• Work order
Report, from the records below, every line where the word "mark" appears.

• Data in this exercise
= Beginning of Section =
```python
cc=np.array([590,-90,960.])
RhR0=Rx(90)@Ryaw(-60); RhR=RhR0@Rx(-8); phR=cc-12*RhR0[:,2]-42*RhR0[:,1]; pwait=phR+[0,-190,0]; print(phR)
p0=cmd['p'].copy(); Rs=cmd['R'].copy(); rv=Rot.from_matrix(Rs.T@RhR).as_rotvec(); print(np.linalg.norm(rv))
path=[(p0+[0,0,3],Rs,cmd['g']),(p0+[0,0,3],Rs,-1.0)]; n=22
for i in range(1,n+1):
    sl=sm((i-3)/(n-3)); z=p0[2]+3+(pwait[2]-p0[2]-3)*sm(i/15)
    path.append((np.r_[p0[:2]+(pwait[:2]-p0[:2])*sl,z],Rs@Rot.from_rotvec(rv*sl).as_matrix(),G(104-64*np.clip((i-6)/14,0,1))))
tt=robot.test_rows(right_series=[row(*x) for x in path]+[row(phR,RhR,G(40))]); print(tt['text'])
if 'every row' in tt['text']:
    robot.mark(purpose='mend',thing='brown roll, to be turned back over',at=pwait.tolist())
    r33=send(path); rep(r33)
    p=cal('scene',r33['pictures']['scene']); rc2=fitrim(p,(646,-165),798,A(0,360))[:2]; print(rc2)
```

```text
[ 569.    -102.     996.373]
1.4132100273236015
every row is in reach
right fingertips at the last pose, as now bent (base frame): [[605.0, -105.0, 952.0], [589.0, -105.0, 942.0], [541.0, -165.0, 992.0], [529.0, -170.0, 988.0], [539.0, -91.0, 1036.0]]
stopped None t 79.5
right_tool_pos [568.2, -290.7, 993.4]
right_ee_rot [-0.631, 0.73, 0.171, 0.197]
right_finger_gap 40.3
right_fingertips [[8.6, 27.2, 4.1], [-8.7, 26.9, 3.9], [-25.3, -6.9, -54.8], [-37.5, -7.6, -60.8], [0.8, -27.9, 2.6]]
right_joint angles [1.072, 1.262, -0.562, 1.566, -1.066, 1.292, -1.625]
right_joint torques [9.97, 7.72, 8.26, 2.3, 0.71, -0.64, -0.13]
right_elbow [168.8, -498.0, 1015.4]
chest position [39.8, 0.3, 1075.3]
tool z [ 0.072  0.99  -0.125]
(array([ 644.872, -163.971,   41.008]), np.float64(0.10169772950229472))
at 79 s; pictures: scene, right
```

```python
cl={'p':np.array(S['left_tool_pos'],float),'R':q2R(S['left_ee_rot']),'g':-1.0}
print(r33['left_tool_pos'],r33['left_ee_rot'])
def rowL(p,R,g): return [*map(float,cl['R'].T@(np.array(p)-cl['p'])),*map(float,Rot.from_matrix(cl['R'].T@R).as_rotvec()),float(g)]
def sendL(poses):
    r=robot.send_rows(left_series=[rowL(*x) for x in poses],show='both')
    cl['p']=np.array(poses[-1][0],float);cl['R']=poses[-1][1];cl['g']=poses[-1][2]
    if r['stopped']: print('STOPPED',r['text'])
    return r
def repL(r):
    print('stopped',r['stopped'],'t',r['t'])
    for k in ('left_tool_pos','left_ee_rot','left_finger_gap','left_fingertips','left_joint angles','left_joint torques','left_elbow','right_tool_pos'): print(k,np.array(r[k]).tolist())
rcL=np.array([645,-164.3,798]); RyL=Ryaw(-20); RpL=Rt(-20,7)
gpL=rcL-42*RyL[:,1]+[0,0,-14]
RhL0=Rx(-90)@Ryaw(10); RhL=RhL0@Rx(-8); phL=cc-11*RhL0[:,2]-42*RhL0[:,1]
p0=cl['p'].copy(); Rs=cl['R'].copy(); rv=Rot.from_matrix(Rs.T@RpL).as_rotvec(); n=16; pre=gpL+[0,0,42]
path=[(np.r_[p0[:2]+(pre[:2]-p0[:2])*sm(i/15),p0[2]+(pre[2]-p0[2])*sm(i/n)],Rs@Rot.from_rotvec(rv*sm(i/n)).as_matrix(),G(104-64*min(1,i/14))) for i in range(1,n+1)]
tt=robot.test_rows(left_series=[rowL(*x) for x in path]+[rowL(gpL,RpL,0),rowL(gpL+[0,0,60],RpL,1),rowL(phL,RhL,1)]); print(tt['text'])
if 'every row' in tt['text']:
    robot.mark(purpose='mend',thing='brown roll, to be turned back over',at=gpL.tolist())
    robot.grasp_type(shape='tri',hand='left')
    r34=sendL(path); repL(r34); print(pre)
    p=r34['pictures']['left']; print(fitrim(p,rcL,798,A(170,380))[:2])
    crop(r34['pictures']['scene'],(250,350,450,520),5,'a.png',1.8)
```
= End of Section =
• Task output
    robot.mark(purpose='mend',thing='brown roll, to be turned back over',at=pwait.tolist())
    robot.mark(purpose='mend',thing='brown roll, to be turned back over',at=gpL.tolist())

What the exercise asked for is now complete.